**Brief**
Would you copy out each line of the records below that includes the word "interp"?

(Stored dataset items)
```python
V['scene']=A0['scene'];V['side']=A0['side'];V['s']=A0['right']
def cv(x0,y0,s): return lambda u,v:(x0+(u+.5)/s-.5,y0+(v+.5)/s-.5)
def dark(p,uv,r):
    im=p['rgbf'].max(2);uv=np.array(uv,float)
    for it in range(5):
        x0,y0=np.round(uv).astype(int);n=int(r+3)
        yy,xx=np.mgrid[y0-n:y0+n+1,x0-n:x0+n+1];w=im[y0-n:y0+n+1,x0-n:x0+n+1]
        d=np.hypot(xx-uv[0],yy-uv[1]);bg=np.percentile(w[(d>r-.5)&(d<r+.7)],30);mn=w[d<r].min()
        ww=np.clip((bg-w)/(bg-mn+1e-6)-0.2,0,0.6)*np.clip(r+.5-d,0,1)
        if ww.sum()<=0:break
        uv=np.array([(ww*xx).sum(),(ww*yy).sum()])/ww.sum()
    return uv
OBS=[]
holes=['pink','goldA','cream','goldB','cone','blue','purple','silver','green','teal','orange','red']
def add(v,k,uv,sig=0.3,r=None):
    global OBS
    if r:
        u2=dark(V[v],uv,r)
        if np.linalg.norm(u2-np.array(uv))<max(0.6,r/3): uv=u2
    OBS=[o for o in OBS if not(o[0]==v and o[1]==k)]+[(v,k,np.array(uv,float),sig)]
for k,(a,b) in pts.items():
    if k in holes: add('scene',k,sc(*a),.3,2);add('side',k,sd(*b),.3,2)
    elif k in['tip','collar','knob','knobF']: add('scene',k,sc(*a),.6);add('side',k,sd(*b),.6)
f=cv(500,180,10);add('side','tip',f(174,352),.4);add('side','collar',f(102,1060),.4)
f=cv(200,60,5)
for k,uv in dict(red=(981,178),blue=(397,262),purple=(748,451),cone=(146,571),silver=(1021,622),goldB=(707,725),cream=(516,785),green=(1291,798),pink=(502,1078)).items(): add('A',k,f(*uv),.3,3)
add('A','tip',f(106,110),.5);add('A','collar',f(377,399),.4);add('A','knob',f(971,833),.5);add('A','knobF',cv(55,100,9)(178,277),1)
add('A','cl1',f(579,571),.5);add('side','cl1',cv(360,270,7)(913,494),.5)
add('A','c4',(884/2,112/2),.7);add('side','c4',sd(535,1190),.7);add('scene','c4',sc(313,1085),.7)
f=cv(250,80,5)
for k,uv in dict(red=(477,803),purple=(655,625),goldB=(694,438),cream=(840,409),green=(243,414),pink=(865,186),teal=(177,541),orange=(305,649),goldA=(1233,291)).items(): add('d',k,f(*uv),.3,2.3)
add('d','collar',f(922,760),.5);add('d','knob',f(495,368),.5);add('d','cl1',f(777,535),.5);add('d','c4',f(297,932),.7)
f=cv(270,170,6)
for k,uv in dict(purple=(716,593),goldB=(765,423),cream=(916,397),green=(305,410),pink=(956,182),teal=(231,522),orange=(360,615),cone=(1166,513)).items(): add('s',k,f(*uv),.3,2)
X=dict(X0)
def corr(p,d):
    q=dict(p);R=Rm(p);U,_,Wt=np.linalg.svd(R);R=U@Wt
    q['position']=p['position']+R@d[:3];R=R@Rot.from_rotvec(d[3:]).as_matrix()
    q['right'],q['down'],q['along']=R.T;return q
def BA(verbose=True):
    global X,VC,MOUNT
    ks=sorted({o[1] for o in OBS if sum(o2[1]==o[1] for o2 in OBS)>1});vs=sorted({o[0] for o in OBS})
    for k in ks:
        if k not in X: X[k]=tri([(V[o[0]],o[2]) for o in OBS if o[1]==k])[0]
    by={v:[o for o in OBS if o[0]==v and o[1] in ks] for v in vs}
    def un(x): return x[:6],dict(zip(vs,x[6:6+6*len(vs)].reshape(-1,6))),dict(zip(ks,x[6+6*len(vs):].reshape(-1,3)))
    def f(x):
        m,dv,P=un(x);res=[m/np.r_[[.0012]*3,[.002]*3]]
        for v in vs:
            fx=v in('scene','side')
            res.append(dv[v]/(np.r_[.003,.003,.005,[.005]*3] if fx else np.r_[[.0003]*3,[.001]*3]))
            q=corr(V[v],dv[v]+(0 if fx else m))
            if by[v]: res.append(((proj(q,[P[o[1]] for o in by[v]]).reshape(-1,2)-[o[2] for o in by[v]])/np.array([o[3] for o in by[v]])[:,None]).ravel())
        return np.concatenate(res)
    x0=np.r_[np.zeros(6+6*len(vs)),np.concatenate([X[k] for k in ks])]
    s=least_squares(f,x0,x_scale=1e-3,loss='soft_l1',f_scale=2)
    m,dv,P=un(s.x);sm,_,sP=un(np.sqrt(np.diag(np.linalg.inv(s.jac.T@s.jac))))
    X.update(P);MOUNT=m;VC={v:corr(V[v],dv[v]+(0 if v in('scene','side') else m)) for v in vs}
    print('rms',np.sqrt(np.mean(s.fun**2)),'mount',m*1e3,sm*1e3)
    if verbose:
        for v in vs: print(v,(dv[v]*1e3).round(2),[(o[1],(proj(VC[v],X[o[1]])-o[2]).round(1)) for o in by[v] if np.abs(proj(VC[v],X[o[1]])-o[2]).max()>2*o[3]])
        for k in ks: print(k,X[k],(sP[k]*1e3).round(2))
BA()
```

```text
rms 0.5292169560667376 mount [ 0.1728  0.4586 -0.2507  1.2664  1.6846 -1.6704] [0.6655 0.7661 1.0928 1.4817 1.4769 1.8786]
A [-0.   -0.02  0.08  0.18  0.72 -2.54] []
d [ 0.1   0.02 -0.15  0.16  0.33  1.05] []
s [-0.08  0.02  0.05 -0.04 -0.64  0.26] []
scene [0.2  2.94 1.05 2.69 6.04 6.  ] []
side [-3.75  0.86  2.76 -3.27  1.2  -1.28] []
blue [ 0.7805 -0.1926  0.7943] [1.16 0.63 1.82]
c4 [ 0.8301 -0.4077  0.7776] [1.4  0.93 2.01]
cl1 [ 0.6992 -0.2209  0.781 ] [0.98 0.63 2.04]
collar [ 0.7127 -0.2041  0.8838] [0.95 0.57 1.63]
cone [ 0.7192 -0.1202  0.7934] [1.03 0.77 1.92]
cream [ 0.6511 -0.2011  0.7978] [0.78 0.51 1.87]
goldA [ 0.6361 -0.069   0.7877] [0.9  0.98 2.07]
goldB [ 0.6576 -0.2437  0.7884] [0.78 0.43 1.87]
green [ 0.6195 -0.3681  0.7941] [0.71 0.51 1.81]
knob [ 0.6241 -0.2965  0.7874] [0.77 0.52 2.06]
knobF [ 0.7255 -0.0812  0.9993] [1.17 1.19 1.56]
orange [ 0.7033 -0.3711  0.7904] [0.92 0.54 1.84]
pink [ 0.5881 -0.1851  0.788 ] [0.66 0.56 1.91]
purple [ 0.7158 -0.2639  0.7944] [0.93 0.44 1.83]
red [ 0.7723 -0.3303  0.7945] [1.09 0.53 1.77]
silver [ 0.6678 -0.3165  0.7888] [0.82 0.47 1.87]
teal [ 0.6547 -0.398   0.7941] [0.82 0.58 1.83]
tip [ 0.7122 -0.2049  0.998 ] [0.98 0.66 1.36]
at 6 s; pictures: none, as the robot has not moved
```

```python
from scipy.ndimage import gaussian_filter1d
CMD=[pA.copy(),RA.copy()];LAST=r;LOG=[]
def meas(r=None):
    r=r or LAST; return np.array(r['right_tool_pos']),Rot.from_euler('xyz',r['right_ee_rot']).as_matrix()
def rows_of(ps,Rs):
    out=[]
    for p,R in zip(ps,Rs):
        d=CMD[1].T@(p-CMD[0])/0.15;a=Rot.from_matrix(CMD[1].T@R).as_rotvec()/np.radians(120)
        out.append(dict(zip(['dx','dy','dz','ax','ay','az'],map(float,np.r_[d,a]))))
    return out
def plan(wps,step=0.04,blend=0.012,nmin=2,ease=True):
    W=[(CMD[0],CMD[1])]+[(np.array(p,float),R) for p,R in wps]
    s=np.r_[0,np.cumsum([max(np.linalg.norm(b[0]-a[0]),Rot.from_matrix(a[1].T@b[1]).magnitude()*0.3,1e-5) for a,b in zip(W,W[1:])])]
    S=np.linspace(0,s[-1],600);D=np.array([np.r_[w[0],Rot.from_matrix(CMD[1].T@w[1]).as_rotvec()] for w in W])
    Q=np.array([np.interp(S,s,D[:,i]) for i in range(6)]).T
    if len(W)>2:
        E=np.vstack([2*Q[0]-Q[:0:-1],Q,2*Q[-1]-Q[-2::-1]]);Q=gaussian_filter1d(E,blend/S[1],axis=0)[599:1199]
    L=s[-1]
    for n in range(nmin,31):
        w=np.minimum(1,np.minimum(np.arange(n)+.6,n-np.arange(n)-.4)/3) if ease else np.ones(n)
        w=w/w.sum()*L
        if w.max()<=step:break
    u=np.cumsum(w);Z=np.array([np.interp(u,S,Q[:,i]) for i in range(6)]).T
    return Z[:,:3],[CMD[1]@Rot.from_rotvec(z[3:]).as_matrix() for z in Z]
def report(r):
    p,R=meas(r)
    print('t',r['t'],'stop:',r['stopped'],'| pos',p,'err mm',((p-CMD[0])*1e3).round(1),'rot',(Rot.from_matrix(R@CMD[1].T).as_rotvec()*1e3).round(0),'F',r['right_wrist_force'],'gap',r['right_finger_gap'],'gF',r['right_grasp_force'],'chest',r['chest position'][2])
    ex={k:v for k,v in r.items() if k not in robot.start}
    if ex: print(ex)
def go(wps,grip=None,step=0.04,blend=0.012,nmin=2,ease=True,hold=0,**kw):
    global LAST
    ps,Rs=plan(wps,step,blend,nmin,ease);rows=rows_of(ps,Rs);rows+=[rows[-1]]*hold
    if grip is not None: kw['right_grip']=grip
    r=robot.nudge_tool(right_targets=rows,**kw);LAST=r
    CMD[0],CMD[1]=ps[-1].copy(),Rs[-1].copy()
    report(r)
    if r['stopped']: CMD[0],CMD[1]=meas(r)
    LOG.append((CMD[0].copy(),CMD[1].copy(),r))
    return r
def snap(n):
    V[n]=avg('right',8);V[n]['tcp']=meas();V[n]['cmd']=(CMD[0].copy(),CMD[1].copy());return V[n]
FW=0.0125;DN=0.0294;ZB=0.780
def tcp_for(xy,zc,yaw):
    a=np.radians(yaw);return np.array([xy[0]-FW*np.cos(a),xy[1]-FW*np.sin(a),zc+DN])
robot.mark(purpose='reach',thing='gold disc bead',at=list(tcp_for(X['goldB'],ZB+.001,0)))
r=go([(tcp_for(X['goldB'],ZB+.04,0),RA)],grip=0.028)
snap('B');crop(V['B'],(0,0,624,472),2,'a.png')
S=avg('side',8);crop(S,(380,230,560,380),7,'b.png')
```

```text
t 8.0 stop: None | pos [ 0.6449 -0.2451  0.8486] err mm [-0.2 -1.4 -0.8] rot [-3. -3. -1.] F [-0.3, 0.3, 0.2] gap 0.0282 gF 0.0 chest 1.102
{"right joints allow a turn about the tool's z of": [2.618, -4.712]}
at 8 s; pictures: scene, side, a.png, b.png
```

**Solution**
    Q=np.array([np.interp(S,s,D[:,i]) for i in range(6)]).T
    u=np.cumsum(w);Z=np.array([np.interp(u,S,Q[:,i]) for i in range(6)]).T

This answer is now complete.